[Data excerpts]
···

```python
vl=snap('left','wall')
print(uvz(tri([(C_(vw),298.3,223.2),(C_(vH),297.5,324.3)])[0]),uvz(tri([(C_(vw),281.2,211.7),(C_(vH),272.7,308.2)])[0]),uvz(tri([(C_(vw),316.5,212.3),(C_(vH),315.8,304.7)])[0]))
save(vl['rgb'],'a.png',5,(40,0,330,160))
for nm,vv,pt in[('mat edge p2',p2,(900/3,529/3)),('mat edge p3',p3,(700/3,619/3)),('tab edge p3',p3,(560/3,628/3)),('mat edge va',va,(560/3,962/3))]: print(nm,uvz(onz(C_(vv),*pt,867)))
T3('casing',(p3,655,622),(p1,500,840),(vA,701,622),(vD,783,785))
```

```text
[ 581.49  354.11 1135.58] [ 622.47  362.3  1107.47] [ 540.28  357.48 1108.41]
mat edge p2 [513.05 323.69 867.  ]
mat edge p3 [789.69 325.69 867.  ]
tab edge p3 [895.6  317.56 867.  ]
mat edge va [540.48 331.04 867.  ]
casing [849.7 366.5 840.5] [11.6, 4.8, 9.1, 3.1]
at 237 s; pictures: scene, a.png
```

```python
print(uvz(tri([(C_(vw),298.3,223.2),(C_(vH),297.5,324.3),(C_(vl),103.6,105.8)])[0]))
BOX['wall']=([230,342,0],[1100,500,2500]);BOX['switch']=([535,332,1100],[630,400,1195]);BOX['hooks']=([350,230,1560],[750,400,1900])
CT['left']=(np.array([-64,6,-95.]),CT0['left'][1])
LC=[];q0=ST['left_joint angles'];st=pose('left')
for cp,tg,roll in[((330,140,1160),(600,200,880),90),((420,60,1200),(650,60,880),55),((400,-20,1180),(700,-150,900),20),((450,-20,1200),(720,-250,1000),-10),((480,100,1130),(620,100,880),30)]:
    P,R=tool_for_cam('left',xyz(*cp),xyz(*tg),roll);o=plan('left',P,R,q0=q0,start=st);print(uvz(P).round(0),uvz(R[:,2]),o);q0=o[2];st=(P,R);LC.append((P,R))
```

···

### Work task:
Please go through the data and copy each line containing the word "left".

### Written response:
vl=snap('left','wall')
CT['left']=(np.array([-64,6,-95.]),CT0['left'][1])
LC=[];q0=ST['left_joint angles'];st=pose('left')
    P,R=tool_for_cam('left',xyz(*cp),xyz(*tg),roll);o=plan('left',P,R,q0=q0,start=st);print(uvz(P).round(0),uvz(R[:,2]),o);q0=o[2];st=(P,R);LC.append((P,R))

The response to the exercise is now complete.